The authors report that this rubric-based judging agrees with experienced human raters about 93.95 percent of the time, compared with only 37.33 percent for a naive baseline that asks a judge to assess the full conversation without instance-level guidance [2]. That large gap is central to the paper's claim that MultiChallenge can be scored automatically while still tracking human judgment closely, which is what makes the benchmark practical to run at leaderboard scale.
When the benchmark was released, no frontier model reached the 50 percent mark, and several scored far lower, underscoring how much headroom remains in multi-turn conversation despite saturation on simpler tests [1][2]. The table below reproduces the human-evaluated scores reported in the paper for a representative set of models [2].
| Model | MultiChallenge accuracy |
|---|---|
| Claude 3.5 Sonnet (June 2024) | 41.4% |
| o1-preview | 37.2% |
| Gemini 1.5 Pro (Aug 2024) | 20.0% |
| Llama 3.1 405B | 14.9% |
| Mistral Large | 14.6% |
| GPT-4o (Aug 2024) | 12.5% |
The spread is notable: the best model scored more than three times higher than several other capable systems, indicating that multi-turn robustness is not simply a function of a model's general single-turn strength [2]. The same models that lead on conventional reasoning or instruction-following benchmarks did not uniformly lead here.

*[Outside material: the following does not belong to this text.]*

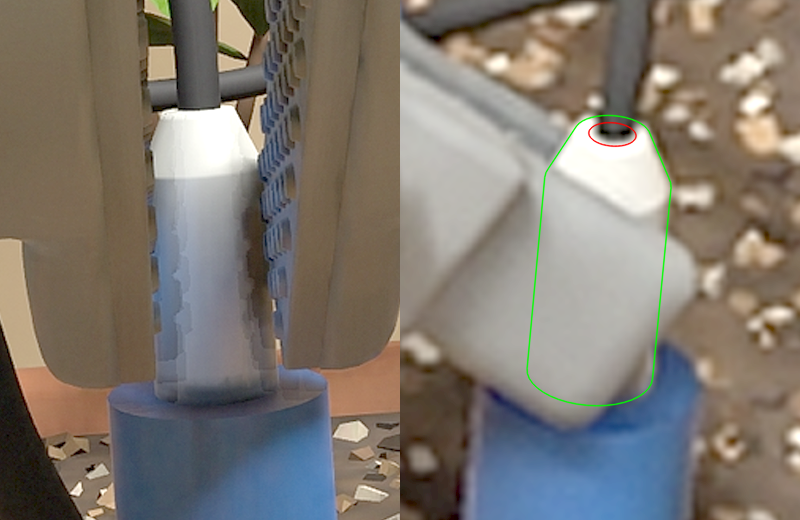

Scale keeps MultiChallenge as a living leaderboard, re-running it on newer releases [4]. By a February 2026 snapshot of the Scale Labs leaderboard, scores had risen substantially as model capabilities advanced, with the leading entries scoring in roughly the high-60s to mid-70s percent range, a large improvement over the sub-42 percent ceiling at the benchmark's launch in early 2025 [4]. The benchmark's continued use as a discriminating multi-turn evaluation, rather than its having been retired after saturation, reflects its design goal of staying difficult.

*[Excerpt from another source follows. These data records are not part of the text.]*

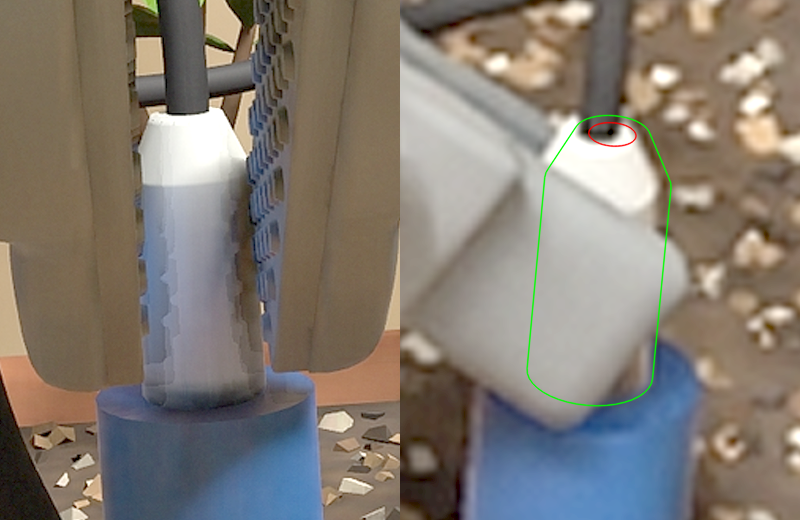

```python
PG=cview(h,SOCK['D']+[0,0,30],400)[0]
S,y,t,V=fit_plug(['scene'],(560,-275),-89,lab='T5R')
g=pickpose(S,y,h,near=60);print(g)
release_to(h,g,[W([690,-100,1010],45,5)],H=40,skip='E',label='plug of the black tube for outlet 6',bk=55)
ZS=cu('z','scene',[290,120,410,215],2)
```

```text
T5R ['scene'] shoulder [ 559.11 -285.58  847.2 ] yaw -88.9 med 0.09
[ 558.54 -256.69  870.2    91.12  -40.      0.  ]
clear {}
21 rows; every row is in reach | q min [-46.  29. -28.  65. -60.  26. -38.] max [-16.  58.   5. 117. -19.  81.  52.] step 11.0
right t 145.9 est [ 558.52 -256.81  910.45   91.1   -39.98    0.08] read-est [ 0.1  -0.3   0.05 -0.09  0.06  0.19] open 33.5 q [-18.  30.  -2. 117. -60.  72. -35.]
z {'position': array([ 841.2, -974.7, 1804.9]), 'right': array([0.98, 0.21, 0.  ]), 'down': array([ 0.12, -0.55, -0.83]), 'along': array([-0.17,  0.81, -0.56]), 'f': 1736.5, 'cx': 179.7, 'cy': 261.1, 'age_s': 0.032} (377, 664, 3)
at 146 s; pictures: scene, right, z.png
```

MultiChallenge filled a recognized gap in LLM evaluation by targeting the conversational dynamics that dominate real assistant use but that single-turn and lightly multi-turn benchmarks largely ignore. By decomposing multi-turn competence into instruction retention, inference memory, versioned editing, and self-coherence, it gave developers a structured way to diagnose where a model breaks down over a long conversation, rather than reporting a single opaque score [1].
Two aspects have been especially influential. First, the demonstration that frontier models score below 50 percent on realistic multi-turn tasks, despite near-ceiling results on prior benchmarks such as MT-Bench, provided concrete evidence that conversational robustness lagged behind headline capabilities [1]. Second, the instance-level rubric method for LLM-as-a-judge, validated at roughly 94 percent agreement with human raters, offered a reusable recipe for scoring open-ended conversational behavior automatically and credibly [2].
As a component of Scale's SEAL leaderboard suite, MultiChallenge sits alongside other Scale-built evaluations and complements broader multi-turn and instruction-following benchmarks, giving the research community a standardized, regularly updated measure of how well successive model generations sustain coherent, instruction-faithful dialogue [4].